Ahead of the 2021 elections, Hirte failed to win his party's support for another candidacy in the Cologne II district; he was succeeded by Sandra von Möller as the CDU candidate for the upcoming election.

== Other activities ==
===Corporate boards===
- Stadtwerke Köln, Member of the supervisory board (2018-2020)
===Non-profit organizations===
- Transparency Germany, Member of the Board (since 2022)
- Max Planck Institute for Biology of Ageing, Member of the Board of Trustees
- European Law Faculties Association (ELFA), Member of the Board (2005-2009)

== Political positions ==
In June 2017, Hirte voted against his parliamentary group's majority and in favor of Germany's introduction of same-sex marriage.

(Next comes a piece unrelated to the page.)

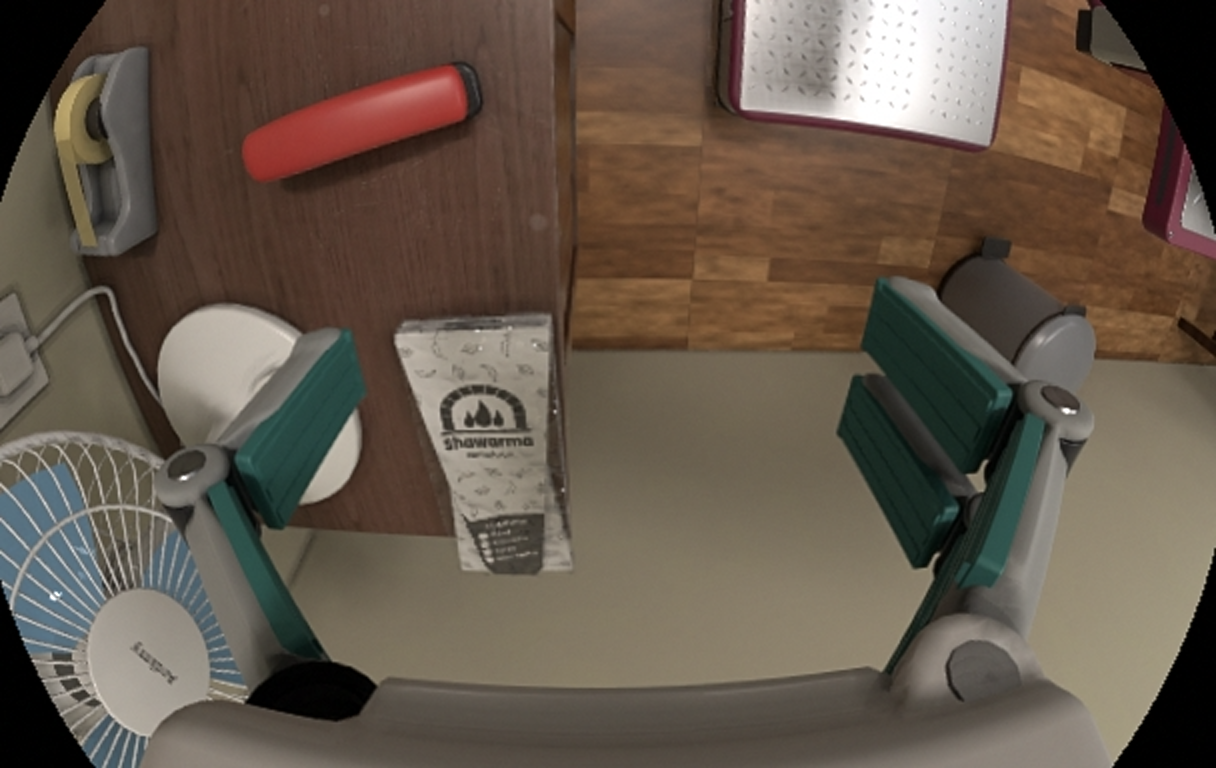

Ahead of the Christian Democrats' leadership election, Hirte publicly endorsed in 2020 Armin Laschet to succeed Annegret Kramp-Karrenbauer as the party's chair.

In September 2020, Hirte was one of 15 members of her parliamentary group who joined Norbert Röttgen in writing an open letter to Minister of the Interior Horst Seehofer which called on Germany and other EU counties to take in 5000 immigrants who were left without shelter after fires gutted the overcrowded Mória Reception and Identification Centre on the Greek island of Lesbos.